The following excerpt is taken from the book 
Let Us Dream: The Path to a Better Future, pages 79-80. The book was published by Pope Francis, in collaboration with his biographer, in December 2020.

One of the effects of conflict is to see as contradictions what are in fact contrapositions, as I like to call them. A contraposition involves two poles in tension, pulling away from each other: horizon/limit, local/global, whole/part, and so on. These are contrapositions because they are opposites that nonetheless interact in a fruitful, creative tension. As Guardini taught me, creation is full of these living polarities, or Gegensätze; they are what make us alive and dynamic. Contradictions (Widersprüche) on the other hand demand that we choose, between right and wrong. (Good and evil can never be a contraposition, because it is not the counterpart of good but its negation.)

To see contrapositions as contradictions is the result of mediocre thinking that takes us away from reality. The bad spirit—the spirit of conflict, which undermines dialogue and fraternity—turns contrapositions into contradictions, demanding we choose, and reducing reality to simple binaries. This is what ideologies and unscrupulous politicians do. So when we run up against a contradiction that does not allow us to advance to a real solution, we know we are faced with a reductive, partial mental scheme that we must try to move beyond.

But the bad spirit can also deny the tension between two poles in a contraposition, opting instead for a kind of static coexistence. This is the danger of relativism or false irenicism, an attitude of “peace at any price” in which the goal is to avoid conflict altogether. In this case, there can be no solution, because the tension has been denied, and abandoned. This is the refusal to accept reality. 

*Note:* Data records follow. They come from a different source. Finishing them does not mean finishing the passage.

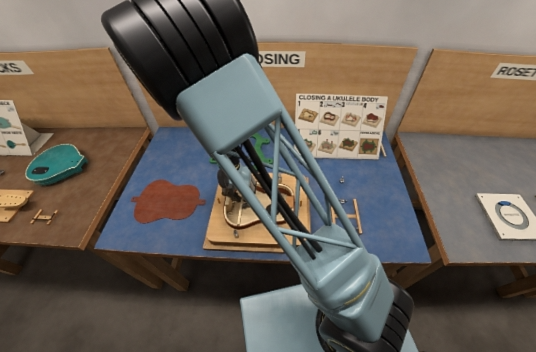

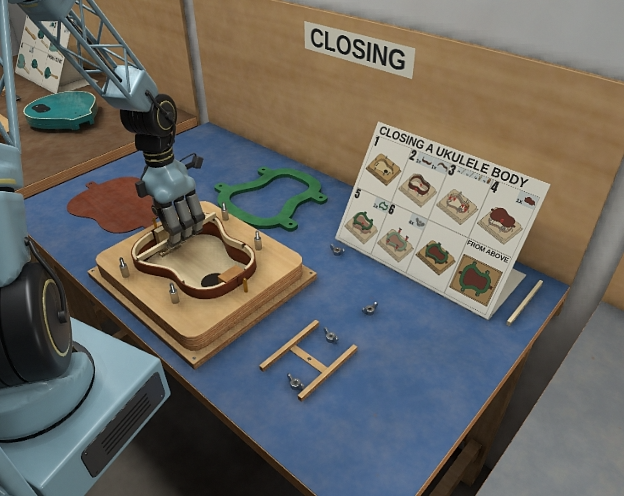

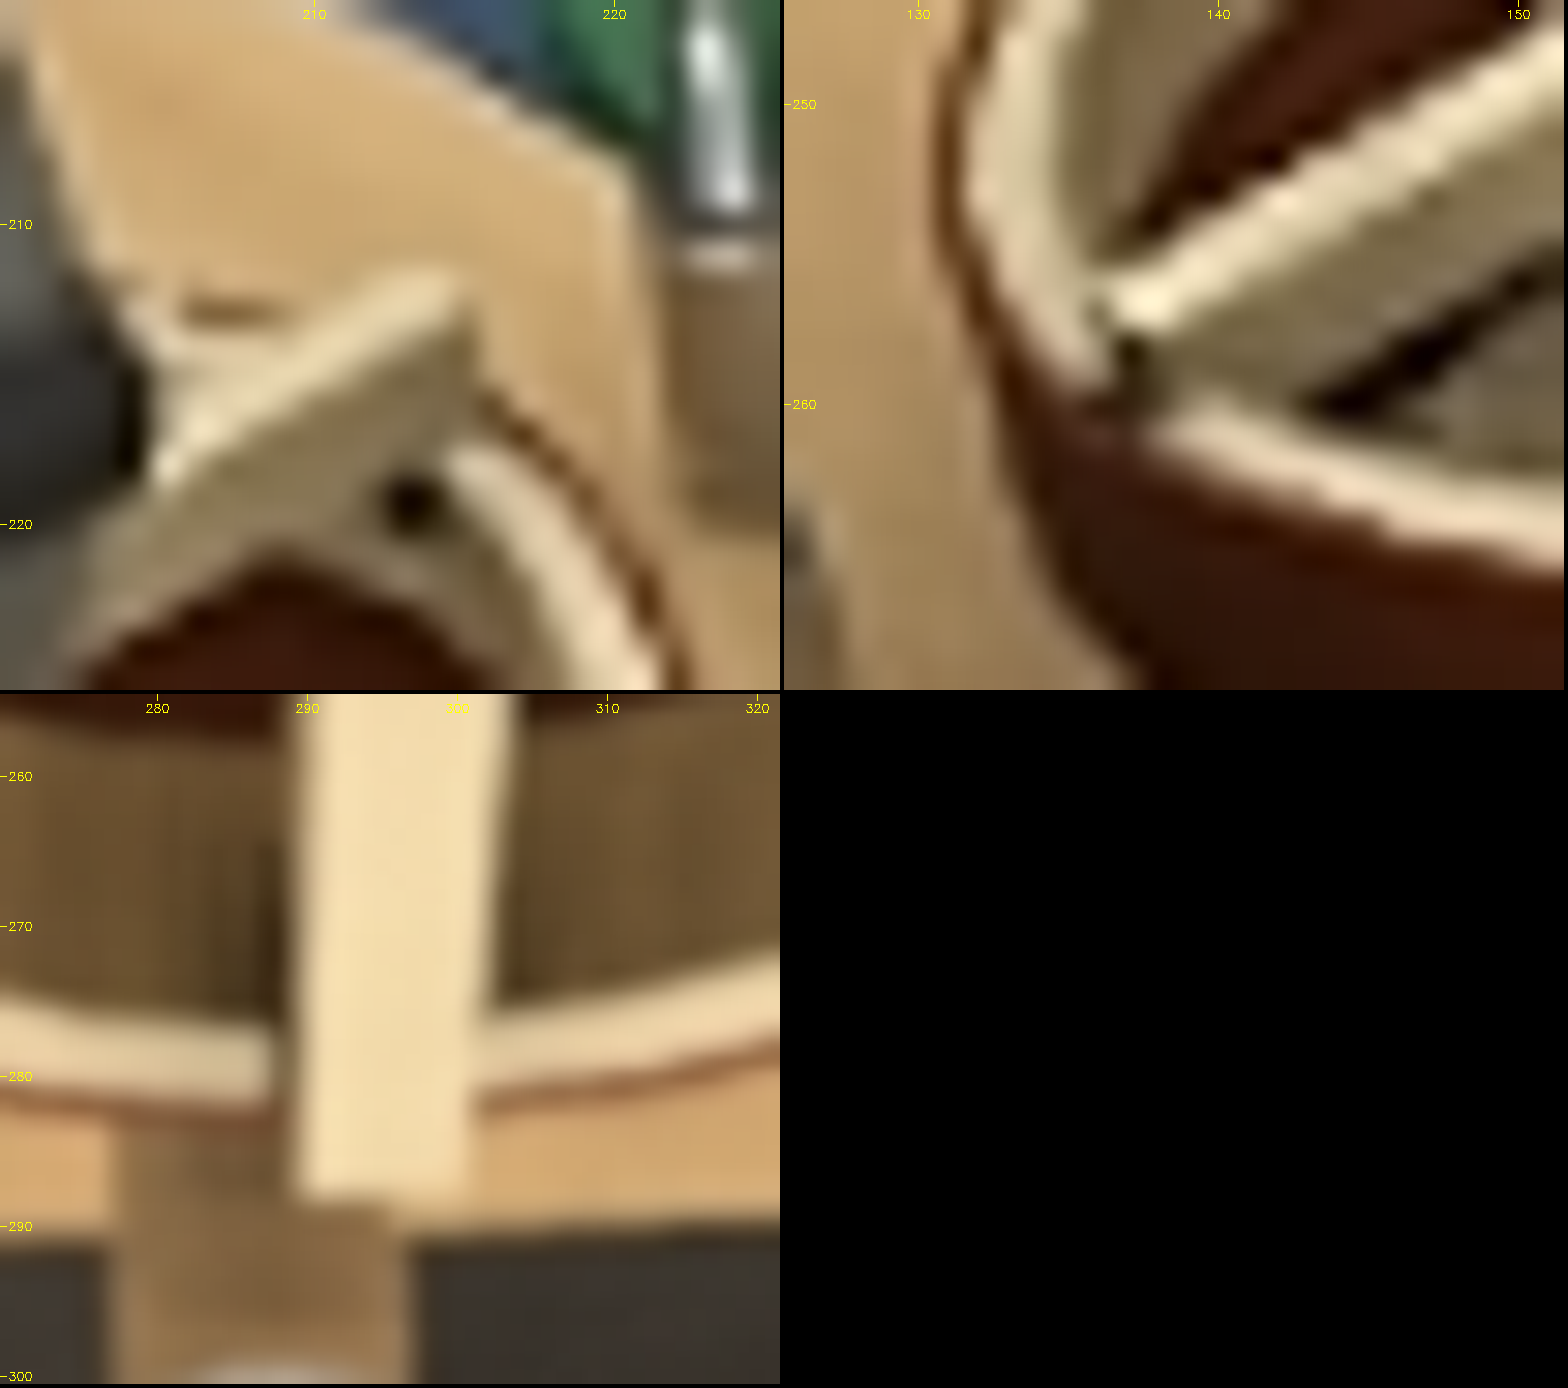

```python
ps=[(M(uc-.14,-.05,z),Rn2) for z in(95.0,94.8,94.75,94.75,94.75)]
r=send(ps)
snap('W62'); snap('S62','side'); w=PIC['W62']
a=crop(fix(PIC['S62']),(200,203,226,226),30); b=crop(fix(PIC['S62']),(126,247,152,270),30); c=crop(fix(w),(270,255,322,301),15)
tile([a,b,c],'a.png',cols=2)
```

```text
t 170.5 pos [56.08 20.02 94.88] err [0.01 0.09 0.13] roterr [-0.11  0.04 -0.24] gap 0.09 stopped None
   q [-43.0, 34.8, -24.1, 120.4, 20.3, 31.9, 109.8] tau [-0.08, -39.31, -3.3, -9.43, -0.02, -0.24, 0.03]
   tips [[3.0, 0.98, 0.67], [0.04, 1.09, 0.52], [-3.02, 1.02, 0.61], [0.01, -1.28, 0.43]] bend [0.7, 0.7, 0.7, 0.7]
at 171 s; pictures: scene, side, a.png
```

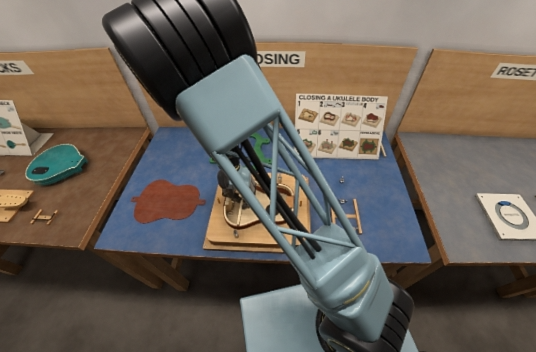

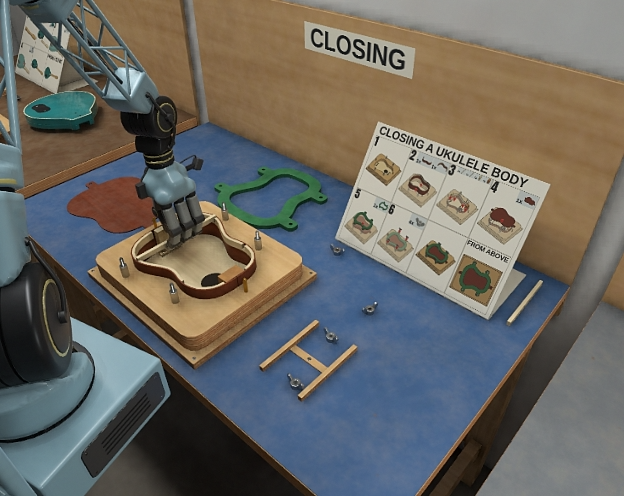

So we have two temptations: on the one hand, to wrap ourselves in the banner of one side or the other, exacerbating the conflict; on the other, to avoid engaging in conflict altogether, denying the tension involved and washing our hands of it. 

The task of the reconciler is instead to “endure” the conflict, facing it head-on, and by discerning see beyond the surface reasons for disagreement, opening those involved to the possibility of a new synthesis, one that does not destroy either pole, but preserves what is good and valid in both in a new perspective.

This breakthrough comes about as a gift in dialogue, when people trust each other and humbly seek the good together, and are willing to learn from each other in a mutual exchange of gifts. At such moments, the solution to an intractable problem comes in ways that are unexpected and unforeseen, the result of a new and greater creativity released, as it were, from the outside. This is what I mean by “overflow” because it breaks the banks that confined our thinking, and causes to pour forth, as if from an overflowing fountain, the answers that formerly the contraposition didn’t let us see. We recognize this process as a gift from God because it is the same action of the Spirit described in Scripture and evident in history.